Gebruikershandleiding | Regelaar voor SemiPlugin-apparaat, AK-CC 460
Temperatuurregeling
De temperatuur in het apparaat wordt gemeten door een of twee
temperatuursensoren die zich respectievelijk in de luchtstroom
vóór de verdamper (S3) of na de verdamper (S4) bevinden.
Een instelling voor de thermostaat, alarmthermostaat en
displayaflezing bepaalt in welke mate de twee sensorwaarden
elke afzonderlijk functie moeten beïnvloeden. Zo levert 50%
een gelijke waarde vanuit beide sensoren op.
Er zijn verschillende instellingen voor dag- en voor nachtbedrijf.
Temperatuurbewaking
Net zoals bij de thermostaat kan de alarmbewaking worden
ingesteld met een weging tussen S3 en S4, zodat u kunt bepalen
in welke mate de twee sensorwaarden de alarmbewaking
moeten beïnvloeden. Voor de alarmtemperatuur en vertragingen
kunnen minimale en maximale grenswaarden worden
ingesteld. Er kan een langere vertraging worden ingesteld
voor hogetemperatuuralarmen na ontdooiing, apparaatreiniging
of opstarten.
Thermostaatbanden
Thermostaatbanden kunnen gunstig zijn voor apparaten
waarin verschillende producttypen worden opgeslagen
die verschillende temperatuuromstandigheden vereisen.
Er kan heen en weer worden geschakeld tussen de twee
thermostaatbanden via een contactsignaal op een digitale ingang.
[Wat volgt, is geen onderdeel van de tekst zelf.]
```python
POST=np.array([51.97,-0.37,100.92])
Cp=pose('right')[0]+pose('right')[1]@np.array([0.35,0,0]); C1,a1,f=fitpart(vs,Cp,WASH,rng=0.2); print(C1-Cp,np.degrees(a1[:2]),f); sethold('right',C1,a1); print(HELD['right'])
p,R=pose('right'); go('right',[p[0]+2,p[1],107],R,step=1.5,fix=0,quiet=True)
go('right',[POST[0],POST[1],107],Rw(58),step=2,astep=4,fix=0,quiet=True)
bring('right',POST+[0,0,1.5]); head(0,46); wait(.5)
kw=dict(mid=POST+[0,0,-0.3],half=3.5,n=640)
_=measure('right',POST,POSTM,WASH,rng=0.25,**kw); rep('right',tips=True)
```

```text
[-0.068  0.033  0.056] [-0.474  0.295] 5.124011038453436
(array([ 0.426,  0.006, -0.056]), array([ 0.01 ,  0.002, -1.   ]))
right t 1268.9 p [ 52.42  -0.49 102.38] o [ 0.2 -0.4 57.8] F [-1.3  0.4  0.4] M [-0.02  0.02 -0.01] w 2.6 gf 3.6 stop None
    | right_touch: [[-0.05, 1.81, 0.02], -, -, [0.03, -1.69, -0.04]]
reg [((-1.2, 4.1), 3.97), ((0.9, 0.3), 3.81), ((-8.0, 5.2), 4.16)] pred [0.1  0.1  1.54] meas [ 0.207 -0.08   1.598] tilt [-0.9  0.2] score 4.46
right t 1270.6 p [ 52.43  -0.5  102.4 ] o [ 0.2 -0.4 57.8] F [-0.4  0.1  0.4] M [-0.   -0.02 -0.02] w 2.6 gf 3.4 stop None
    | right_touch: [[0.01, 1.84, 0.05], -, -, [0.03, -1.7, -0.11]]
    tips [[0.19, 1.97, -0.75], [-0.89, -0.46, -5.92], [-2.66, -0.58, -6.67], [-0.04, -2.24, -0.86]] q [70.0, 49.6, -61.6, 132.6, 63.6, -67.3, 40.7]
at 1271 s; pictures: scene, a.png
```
Voor elke thermostaatband kunnen afzonderlijke thermostaat- en
alarmlimieten worden ingesteld, evenals voor de productsensor.
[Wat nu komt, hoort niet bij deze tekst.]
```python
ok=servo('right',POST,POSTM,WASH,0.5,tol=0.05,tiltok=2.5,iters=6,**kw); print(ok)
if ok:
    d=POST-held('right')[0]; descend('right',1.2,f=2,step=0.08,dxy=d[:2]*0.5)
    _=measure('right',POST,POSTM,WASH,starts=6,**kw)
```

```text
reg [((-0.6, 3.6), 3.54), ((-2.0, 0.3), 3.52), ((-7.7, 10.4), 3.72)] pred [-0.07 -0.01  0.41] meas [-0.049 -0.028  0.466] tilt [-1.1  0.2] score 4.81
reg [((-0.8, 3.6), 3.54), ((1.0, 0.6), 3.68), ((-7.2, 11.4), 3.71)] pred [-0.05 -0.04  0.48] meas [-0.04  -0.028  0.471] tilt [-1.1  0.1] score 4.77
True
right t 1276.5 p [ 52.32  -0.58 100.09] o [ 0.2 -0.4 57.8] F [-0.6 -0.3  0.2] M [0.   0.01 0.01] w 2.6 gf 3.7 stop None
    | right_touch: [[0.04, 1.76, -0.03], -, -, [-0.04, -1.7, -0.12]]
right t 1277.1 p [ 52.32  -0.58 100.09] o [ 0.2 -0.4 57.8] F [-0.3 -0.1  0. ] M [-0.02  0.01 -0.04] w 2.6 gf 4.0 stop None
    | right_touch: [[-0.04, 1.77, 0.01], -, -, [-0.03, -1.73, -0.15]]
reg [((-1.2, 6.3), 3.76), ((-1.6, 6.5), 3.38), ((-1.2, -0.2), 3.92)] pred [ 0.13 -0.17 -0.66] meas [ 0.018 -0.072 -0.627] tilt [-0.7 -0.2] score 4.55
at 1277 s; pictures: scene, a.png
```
Nachtverschuiving van de thermostaatwaarde
Bij koelapparaten kan het verschil in belasting tussen
de openings- en sluitingstijd van de winkel groot zijn,
met name als er nachtdeksels/-gordijnen worden gebruikt.
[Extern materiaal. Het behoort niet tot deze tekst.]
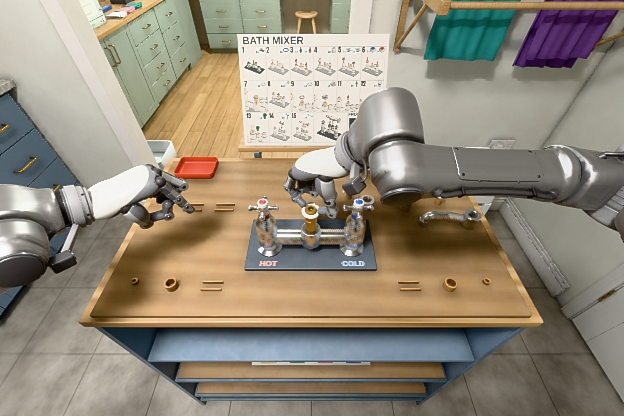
De thermostaatreferentie kan dan worden verhoogd zonder
dat dit gevolgen heeft voor de producttemperatuur.
Er kan als volgt worden omgeschakeld tussen dag- en
nachtbedrijf:
• via een extern schakelsignaal;
• via een signaal vanuit het datacommunicatiesysteem.
Productsensor
Er kan tevens een afzonderlijke optionele productsensor S6
in het apparaat worden geplaatst en gebruikt. Deze kan
de temperatuur in het warmste deel van het apparaat meten
en bewaken. Er gelden aparte alarmlimieten en vertragingen
voor de productsensor.
Brinesensor S7
De temperatuur bij de brine-inlaat wordt bewaakt door
temperatuursensor S7. Als de temperatuur hoger wordt dan
de ingestelde waarde, vermindert de regelaar het koelvermogen
zodat de belasting op de warmtewisselaar wordt verlaagd.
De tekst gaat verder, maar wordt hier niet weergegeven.